At an intersection after I got off the interstate, the SUV in front of me signaled a left turn, then a right, then a left, then nothing, then a left, and then she slowly drove forward when the person who, rather than go through the intersection sat there being polite, I assume waiting to see which way the SUV would finally turn, as a line of cars gathered behind her.
There are rules at four way stops regarding whose turn it is. The first one goes first, and people go forward in the order in which they arrived at the four-way stop. Two cars arriving at approximately the same time meant the first on truly there goes first while with tied arrivals the car to your right has the right of way. When I got to a four-way intersection I was the second car in my lane, just behind an SUV whose driver decided to sit there waving on the cars in the other three streets for two each street throwing off the order and introducing confusion as to whose turn came after she finally proceeded so the guy behind me who should have been the fifth car through the intersection in normal rotation had to wait for twice as many cars after the traffic at the intersection had to figure out whose turn it was to go. After the SUV in front of me finally went, the car behind still had to wait for me to go and then the other three streets who followed the rule before he finally got to go.

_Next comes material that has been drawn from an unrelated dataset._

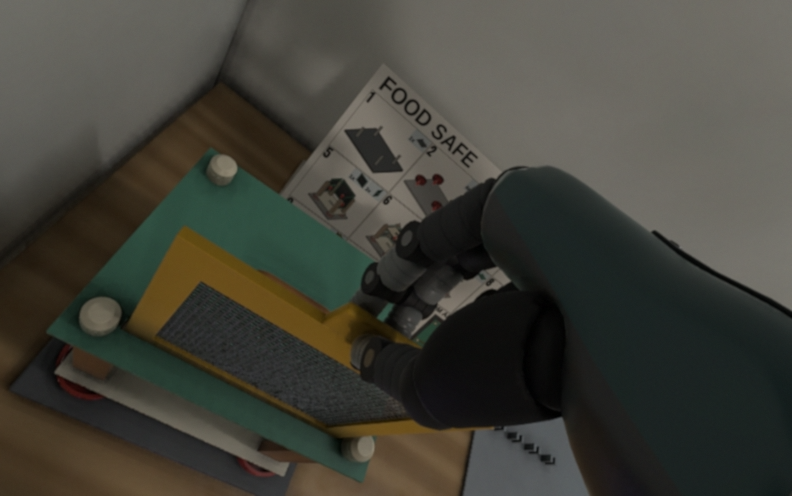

And YES, I checked when I was able to see the SUV drivers and they all had three things in common. They were young mothers driving a vehicle that was scary to drive and over whose dashboard they could hardly see and many had stick figure families on the back window.
Stopping for gas added to the day’s experience as I, like the cars behind me signaled and began the left hand turn into the gas station when the SUV at the front got just over the sidewalk part of the entrance and stopped apparently to decide what to do next causing the cars behind to have to stop while blocking the two lanes until she finally proceeded to one of the four empty pumps.

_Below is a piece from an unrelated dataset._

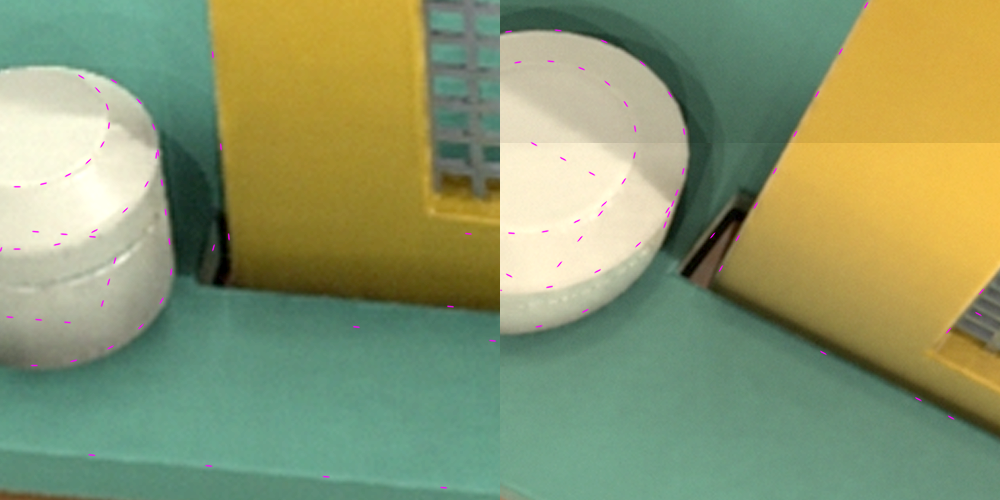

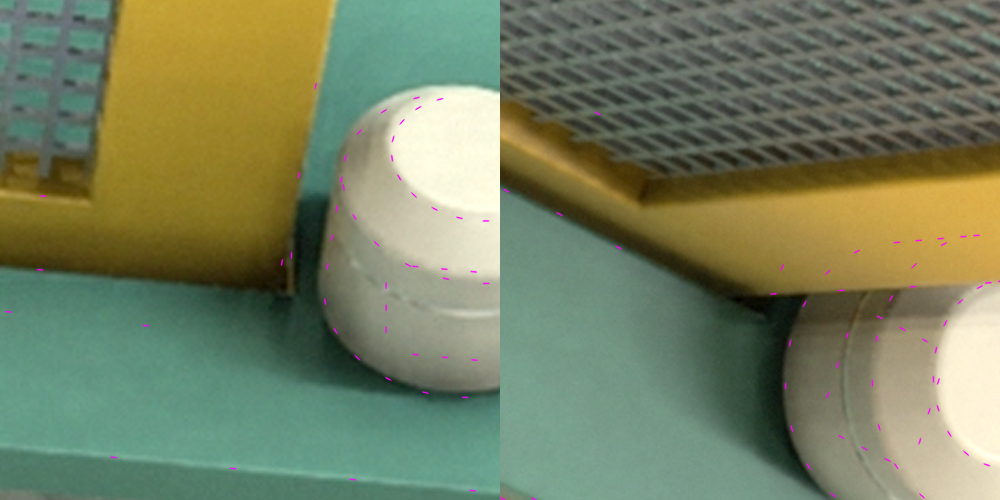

As I and the car behind me pulled up to the pumps, a red SUV came charging from the opposite direction and pulled up to the pump a car that entered behind me had been heading toward at a careful pace forcing him to have to wait. To make this impolite action worse, the driver of the SUV turned off her engine, opened to door, looked back to the pump, judged that she was not properly up to the pump, restarted her engine and backed up a bit. Shutting off the engine she repeated this and moved the SUV forward, then back until she was pleased. She turned of her engine, opened the door, and then sat in her car and made a phone call which she was still making while I finished pumping my gas and ran into the store to get a lottery ticket.

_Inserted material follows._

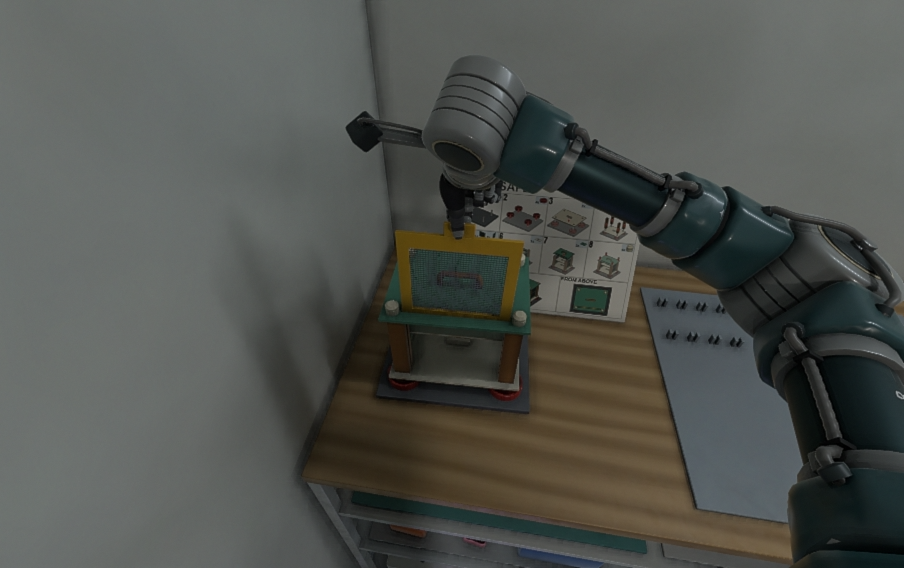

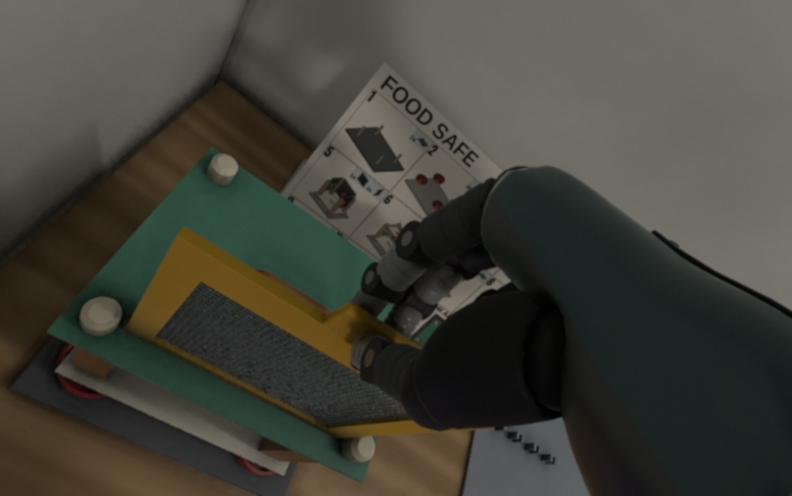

Finally got home after upon getting to a traffic light, I had to sit behind an SUV whose driver was allowing the cars on the cross street make their right on red turns while the SUV, me, and the cars behind me were kept from moving forward when the light had turned green for us. Having done her charity work, and wanting to get somewhere, the SUV in front finally crawled through the intersection leaving all the cars behind stuck at the light.
The intersection nearest my apartment means I take two successive rights and I am in my building’s parking lot. There is a McDonalds at that corner, and when the light changed as I waited the SUV at the front of the line rounded the corner, stopped at the entrance of Micky D’s just around the corner and the driver waved on all cars coming the other way that were signaling a turn into that parking lot and when they were all in it, only then turned on her signal to indicate she too was going in, but was unable to as all the cars she had let in formed a line from the drive-thru o the entrance. She was the only vehicle to get through the light.
If old people can lose a driver’s license because their age is assumed to be an automatic disqualifier, judging from the SUV drivers I had encountered, there should be a minimum height requirement before anyone can buy an SUV and it should be illegal to have baby on board signs and stick families on rare windows.
No one should be allowed to buy a vehicle that frightens them and which they drive as if it is uncontrollable and cumbersome.